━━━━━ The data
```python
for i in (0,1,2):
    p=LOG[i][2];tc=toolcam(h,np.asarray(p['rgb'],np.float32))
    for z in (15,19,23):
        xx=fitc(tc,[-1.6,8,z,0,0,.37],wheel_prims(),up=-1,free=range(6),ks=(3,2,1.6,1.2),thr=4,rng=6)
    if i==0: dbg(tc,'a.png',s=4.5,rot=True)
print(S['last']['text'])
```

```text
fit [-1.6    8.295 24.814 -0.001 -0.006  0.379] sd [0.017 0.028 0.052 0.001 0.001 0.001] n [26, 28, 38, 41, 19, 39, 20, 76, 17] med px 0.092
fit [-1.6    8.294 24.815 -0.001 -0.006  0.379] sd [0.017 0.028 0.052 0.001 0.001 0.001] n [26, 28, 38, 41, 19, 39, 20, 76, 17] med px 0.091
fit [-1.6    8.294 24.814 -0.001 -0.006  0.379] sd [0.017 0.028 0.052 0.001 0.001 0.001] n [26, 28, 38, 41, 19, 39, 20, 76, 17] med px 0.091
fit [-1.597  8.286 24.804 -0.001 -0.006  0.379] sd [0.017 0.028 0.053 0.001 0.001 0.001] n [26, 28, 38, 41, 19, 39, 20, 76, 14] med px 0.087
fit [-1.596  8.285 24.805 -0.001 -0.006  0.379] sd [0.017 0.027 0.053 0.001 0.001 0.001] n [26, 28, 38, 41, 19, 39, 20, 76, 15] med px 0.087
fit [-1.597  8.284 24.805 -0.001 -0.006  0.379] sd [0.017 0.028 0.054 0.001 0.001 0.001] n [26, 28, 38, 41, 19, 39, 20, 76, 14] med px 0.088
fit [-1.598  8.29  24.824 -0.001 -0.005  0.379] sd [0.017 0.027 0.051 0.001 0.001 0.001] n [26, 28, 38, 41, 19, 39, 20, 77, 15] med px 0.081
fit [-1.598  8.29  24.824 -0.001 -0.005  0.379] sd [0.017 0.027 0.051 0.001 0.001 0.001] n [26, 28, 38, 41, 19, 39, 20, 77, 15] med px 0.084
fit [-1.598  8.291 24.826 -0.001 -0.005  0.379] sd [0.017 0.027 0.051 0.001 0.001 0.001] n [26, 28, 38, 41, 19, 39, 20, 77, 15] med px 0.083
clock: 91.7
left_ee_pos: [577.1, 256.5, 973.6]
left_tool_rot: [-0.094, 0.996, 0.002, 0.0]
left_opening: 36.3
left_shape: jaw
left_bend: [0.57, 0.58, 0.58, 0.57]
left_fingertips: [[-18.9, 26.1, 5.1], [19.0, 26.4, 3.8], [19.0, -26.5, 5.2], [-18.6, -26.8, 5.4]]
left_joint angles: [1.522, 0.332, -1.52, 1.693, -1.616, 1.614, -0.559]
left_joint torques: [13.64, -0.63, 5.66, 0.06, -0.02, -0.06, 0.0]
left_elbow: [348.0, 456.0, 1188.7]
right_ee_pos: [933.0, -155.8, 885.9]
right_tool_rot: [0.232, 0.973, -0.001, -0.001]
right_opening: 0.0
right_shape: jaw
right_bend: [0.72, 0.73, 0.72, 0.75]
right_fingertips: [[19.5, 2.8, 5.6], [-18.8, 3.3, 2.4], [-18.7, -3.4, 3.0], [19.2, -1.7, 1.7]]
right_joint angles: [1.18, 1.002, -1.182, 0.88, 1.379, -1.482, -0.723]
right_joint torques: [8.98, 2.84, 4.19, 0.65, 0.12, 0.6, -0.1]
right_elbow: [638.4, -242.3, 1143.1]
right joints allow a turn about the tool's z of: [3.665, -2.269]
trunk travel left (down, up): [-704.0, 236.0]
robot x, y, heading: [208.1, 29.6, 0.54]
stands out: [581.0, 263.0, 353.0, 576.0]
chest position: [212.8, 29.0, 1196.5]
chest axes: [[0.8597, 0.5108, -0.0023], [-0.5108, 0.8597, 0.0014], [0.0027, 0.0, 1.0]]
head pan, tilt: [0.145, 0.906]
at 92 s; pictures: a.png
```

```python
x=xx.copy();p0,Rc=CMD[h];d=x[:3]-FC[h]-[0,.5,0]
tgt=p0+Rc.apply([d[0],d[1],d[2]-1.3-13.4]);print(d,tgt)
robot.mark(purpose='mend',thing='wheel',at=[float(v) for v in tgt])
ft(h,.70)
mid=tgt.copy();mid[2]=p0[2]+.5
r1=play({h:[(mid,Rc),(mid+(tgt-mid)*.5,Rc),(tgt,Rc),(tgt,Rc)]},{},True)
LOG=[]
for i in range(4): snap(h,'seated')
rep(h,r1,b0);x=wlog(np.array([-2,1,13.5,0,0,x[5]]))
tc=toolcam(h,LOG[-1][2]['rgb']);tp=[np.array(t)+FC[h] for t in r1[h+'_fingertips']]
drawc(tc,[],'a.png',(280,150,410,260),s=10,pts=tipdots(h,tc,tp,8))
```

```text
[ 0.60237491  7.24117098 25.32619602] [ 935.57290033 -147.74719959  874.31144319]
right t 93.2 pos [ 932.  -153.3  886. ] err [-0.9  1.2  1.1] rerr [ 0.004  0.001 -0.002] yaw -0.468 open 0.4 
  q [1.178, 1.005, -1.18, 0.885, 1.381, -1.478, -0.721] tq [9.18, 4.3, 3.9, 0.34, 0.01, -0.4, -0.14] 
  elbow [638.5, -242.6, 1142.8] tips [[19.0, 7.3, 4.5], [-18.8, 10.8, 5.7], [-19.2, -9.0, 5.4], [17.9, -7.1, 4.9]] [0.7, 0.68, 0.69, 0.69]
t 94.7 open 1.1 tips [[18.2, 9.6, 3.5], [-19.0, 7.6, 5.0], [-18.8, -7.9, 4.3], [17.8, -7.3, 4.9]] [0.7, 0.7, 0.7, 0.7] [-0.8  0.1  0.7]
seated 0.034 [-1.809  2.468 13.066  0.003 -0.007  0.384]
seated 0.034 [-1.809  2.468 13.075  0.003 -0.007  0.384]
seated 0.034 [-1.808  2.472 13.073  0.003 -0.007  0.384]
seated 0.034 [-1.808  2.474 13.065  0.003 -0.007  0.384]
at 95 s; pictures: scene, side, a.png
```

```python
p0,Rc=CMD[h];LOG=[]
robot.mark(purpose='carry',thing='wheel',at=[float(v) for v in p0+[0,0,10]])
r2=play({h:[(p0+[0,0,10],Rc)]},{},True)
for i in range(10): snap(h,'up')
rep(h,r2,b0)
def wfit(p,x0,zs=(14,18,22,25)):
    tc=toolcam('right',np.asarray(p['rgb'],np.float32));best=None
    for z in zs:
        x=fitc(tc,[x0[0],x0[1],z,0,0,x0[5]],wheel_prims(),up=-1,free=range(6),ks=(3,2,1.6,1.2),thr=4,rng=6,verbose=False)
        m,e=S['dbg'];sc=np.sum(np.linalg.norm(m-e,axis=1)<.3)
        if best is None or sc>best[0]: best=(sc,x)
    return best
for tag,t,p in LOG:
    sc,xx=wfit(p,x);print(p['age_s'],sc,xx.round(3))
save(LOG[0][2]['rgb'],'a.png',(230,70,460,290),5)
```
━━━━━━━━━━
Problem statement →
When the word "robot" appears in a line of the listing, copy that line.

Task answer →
robot x, y, heading: [208.1, 29.6, 0.54]
robot.mark(purpose='mend',thing='wheel',at=[float(v) for v in tgt])
robot.mark(purpose='carry',thing='wheel',at=[float(v) for v in p0+[0,0,10]])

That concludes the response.